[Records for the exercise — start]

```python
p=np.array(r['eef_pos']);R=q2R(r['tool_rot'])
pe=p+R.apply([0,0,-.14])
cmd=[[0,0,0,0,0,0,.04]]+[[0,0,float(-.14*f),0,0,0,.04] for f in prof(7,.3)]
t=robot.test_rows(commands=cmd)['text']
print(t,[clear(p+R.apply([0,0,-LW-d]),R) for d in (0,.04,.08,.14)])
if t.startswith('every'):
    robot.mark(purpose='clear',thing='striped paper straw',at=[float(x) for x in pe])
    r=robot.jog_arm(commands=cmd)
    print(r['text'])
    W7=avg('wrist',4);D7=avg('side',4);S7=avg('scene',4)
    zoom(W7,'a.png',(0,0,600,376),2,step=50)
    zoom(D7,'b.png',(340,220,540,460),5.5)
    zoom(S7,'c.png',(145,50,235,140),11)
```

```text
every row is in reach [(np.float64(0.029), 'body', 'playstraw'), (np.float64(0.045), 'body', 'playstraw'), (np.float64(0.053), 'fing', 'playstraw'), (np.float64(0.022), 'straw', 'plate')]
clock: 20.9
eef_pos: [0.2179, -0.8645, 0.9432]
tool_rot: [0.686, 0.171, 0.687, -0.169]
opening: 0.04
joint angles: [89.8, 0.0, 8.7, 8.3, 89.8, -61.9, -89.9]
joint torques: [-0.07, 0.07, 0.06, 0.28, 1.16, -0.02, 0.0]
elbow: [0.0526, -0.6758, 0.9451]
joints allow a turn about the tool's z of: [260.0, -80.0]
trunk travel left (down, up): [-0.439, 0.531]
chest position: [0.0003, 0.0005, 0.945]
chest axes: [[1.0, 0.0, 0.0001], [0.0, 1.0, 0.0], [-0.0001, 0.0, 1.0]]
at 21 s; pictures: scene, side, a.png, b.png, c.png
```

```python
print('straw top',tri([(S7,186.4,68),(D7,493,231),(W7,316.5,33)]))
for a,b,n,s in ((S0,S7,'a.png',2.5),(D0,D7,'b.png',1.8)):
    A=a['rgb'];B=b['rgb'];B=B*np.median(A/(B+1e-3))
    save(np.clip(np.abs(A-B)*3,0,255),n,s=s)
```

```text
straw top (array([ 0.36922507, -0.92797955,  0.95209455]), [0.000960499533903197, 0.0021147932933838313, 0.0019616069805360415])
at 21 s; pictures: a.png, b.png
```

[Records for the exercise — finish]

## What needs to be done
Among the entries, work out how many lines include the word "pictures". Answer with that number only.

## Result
2